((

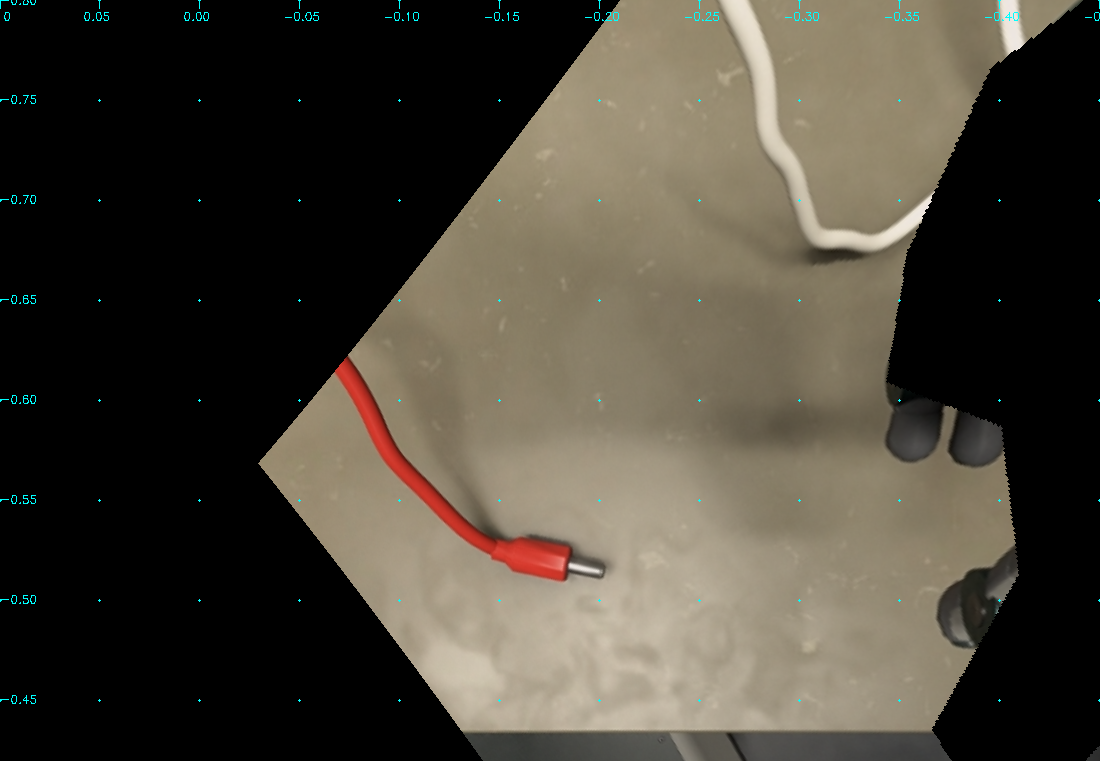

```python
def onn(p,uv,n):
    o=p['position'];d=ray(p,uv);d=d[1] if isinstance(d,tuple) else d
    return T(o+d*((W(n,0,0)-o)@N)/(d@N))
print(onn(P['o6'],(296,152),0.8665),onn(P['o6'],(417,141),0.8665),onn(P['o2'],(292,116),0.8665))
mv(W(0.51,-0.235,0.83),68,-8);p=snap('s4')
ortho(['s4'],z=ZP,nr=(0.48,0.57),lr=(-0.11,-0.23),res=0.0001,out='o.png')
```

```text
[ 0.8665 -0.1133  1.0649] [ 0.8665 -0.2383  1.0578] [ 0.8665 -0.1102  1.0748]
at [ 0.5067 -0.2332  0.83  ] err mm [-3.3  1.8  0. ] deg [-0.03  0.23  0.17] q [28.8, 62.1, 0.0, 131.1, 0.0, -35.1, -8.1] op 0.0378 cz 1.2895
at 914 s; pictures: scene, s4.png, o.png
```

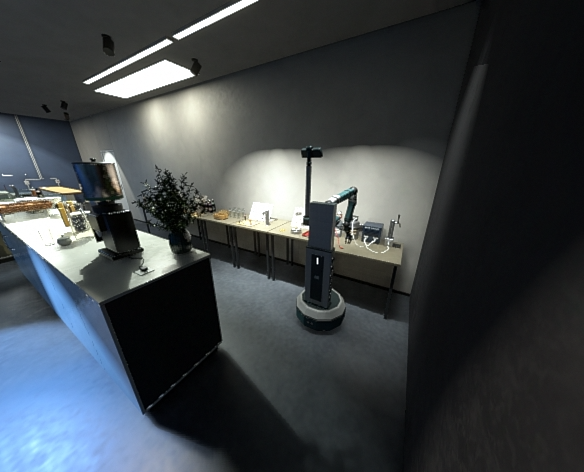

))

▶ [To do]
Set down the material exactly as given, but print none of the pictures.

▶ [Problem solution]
```python
def onn(p,uv,n):
    o=p['position'];d=ray(p,uv);d=d[1] if isinstance(d,tuple) else d
    return T(o+d*((W(n,0,0)-o)@N)/(d@N))
print(onn(P['o6'],(296,152),0.8665),onn(P['o6'],(417,141),0.8665),onn(P['o2'],(292,116),0.8665))
mv(W(0.51,-0.235,0.83),68,-8);p=snap('s4')
ortho(['s4'],z=ZP,nr=(0.48,0.57),lr=(-0.11,-0.23),res=0.0001,out='o.png')
```

```text
[ 0.8665 -0.1133  1.0649] [ 0.8665 -0.2383  1.0578] [ 0.8665 -0.1102  1.0748]
at [ 0.5067 -0.2332  0.83  ] err mm [-3.3  1.8  0. ] deg [-0.03  0.23  0.17] q [28.8, 62.1, 0.0, 131.1, 0.0, -35.1, -8.1] op 0.0378 cz 1.2895
at 914 s; pictures: scene, s4.png, o.png
```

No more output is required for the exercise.